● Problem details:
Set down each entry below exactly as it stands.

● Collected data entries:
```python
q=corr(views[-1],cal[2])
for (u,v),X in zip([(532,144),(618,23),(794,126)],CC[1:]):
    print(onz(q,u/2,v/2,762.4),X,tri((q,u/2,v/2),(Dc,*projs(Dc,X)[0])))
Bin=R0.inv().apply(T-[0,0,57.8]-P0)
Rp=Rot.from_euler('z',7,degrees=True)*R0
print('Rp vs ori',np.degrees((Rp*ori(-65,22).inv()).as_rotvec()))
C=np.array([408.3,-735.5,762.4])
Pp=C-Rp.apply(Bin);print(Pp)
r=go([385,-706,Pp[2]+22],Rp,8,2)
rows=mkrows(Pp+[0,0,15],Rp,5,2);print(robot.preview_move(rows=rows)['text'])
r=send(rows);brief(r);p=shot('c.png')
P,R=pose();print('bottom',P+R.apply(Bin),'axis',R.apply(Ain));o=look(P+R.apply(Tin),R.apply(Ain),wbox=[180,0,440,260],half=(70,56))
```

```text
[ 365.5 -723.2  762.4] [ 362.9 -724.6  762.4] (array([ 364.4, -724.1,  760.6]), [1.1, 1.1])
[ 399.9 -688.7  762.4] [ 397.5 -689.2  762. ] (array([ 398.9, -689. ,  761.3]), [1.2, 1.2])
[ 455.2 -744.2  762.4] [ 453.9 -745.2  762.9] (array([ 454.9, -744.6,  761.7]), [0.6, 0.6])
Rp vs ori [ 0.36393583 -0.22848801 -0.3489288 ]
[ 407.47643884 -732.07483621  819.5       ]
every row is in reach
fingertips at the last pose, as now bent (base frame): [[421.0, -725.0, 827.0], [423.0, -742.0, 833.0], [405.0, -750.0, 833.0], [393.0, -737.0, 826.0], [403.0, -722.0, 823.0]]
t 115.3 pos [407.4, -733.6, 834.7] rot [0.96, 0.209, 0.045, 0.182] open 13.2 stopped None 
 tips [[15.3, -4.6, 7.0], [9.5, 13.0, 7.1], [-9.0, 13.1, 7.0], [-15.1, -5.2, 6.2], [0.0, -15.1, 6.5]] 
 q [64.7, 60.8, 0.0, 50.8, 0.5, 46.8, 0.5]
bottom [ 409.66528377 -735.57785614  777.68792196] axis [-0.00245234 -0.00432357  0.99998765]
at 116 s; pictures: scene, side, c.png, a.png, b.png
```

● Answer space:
```python
q=corr(views[-1],cal[2])
for (u,v),X in zip([(532,144),(618,23),(794,126)],CC[1:]):
    print(onz(q,u/2,v/2,762.4),X,tri((q,u/2,v/2),(Dc,*projs(Dc,X)[0])))
Bin=R0.inv().apply(T-[0,0,57.8]-P0)
Rp=Rot.from_euler('z',7,degrees=True)*R0
print('Rp vs ori',np.degrees((Rp*ori(-65,22).inv()).as_rotvec()))
C=np.array([408.3,-735.5,762.4])
Pp=C-Rp.apply(Bin);print(Pp)
r=go([385,-706,Pp[2]+22],Rp,8,2)
rows=mkrows(Pp+[0,0,15],Rp,5,2);print(robot.preview_move(rows=rows)['text'])
r=send(rows);brief(r);p=shot('c.png')
P,R=pose();print('bottom',P+R.apply(Bin),'axis',R.apply(Ain));o=look(P+R.apply(Tin),R.apply(Ain),wbox=[180,0,440,260],half=(70,56))
```

```text
[ 365.5 -723.2  762.4] [ 362.9 -724.6  762.4] (array([ 364.4, -724.1,  760.6]), [1.1, 1.1])
[ 399.9 -688.7  762.4] [ 397.5 -689.2  762. ] (array([ 398.9, -689. ,  761.3]), [1.2, 1.2])
[ 455.2 -744.2  762.4] [ 453.9 -745.2  762.9] (array([ 454.9, -744.6,  761.7]), [0.6, 0.6])
Rp vs ori [ 0.36393583 -0.22848801 -0.3489288 ]
[ 407.47643884 -732.07483621  819.5       ]
every row is in reach
fingertips at the last pose, as now bent (base frame): [[421.0, -725.0, 827.0], [423.0, -742.0, 833.0], [405.0, -750.0, 833.0], [393.0, -737.0, 826.0], [403.0, -722.0, 823.0]]
t 115.3 pos [407.4, -733.6, 834.7] rot [0.96, 0.209, 0.045, 0.182] open 13.2 stopped None 
 tips [[15.3, -4.6, 7.0], [9.5, 13.0, 7.1], [-9.0, 13.1, 7.0], [-15.1, -5.2, 6.2], [0.0, -15.1, 6.5]] 
 q [64.7, 60.8, 0.0, 50.8, 0.5, 46.8, 0.5]
bottom [ 409.66528377 -735.57785614  777.68792196] axis [-0.00245234 -0.00432357  0.99998765]
at 116 s; pictures: scene, side, c.png, a.png, b.png
```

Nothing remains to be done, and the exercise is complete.